Technology: Killer or Savior?

Technology is a two edged sword. It is up to humans to decide what they will do with it. We can use it for the betterment of mankind, or we can use it to wipe out millions. It is up to us. It is our decision, and ours alone.

Technology - can it destroy?
There are those who invest huge resources in developing technology applications to perpetuate war and terror, who use the might of social media to spread hate and recruit killers. Smart phones are being used to train little children in acts of violence. Killers use scientific knowledge to develop weapons of mass destruction. This is an era where human suffering has crossed all bounds, where compassion and reason have lost their way in a morass of hatred and bigotry. And millions continue to suffer.

Technology - does it save lives?
Yes. There are many who use technology to save lives. They develop low cost gadgets that can be used by illiterate health workers in resource limited settings. Preterm babies born in rural India are kept safe and warm in make shift incubators. Technology on basic cheap mobile phones is used to educate expectant mothers on nutrition, medicines, tetanus, immunization, and other aspects of safe motherhood. Technology is everywhere in rural India and the slums of India. Technological advances have made life and learning easy for those with disabilities. Assistive technology gadgets and applications help students who are visually impaired to increase their access to general ans specialized textbooks and curricula in order to improve academic performance.
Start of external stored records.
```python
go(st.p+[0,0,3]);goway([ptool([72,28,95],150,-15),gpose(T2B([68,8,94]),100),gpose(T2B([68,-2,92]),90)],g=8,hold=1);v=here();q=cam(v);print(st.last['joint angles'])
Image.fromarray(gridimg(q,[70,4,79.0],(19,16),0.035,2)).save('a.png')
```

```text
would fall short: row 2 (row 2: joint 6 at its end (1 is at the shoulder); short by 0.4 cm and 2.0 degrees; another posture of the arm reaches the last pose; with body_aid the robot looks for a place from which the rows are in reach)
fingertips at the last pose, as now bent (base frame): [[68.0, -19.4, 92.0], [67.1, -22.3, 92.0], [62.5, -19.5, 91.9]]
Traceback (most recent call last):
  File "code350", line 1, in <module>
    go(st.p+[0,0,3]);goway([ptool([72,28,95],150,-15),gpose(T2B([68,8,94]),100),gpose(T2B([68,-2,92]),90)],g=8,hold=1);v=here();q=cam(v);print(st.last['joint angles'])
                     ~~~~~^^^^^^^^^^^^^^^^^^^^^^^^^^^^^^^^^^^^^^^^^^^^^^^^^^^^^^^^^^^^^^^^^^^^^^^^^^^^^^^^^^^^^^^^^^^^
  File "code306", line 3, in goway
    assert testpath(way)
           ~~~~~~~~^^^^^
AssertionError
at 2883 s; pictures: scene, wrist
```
All over the world people are using technology for good, to improve their own selves, to learn and imbibe the best that the world can offer.

2016-06-01-1464766857-2348677-eComplianceOperationASHA_01.jpg

On a footpath in Delhi I saw a young boy in tatters. He had no shoes. He had a basic mobile phone. He was reading aloud. Slowly, carefully, painfully, with great difficulty he was trying to pronounce English words correctly. He would repeat a word several times, perplexed, a wrinkle on his brow, confused by the vagaries of the English language where there is no method in pronunciation. He continued in spite of his own stumbling efforts, unfazed by the stares of the passers-by and the searing heat. He wanted to educate himself, he had the perseverance and the grit, and most important, he had a tech device that would help him take every small painful step and ease his path on the way to learning.


Technology needs humans.

I always say, and others have quoted me, that Technology cannot be developed in a fancy lab and dumped on the disadvantaged. Herein lies the problem. Too often technology cannot be used because it is expensive, cannot be scaled, too complex, text heavy, needs internet all the time, not in accordance with socio cultural norms, or for so many similar reasons. Technology fails if the core program is flawed. My NGO Operation ASHA uses eCompliance, a fingerprinting technology to ensure that Tuberculosis (TB) patients take every dose daily for 6 months, to prevent the dreaded Drug Resistant TB. We train community health workers to deliver daily TB medicines from the premises of temples, mosques, Gurudwaras, and clinics of quacks, so no patient has to miss work and wages to go daily to far-off public hospitals. Patients give their finger print on each visit. If any patient is missing, a text message goes to the concerned health worker, who then goes to the patient's house to give the medicine, and takes finger print as poof of visit. What I want to say is that technology is the add-on to the core program, the icing on the cake, so to speak.

Next steps?
Klaus Schwab, Chairman of the World Economic Forum, author and philanthropist, says in his latest book, " The Fourth Industrial Revolution is characterized by a much more ubiquitous and mobile Internet, by smaller and more powerful sensors that have become cheaper, and by artificial intelligence and machine learning." No doubt this is true. Technology is here to stay. It is becoming better, cheaper, faster. And we must now use it for social good.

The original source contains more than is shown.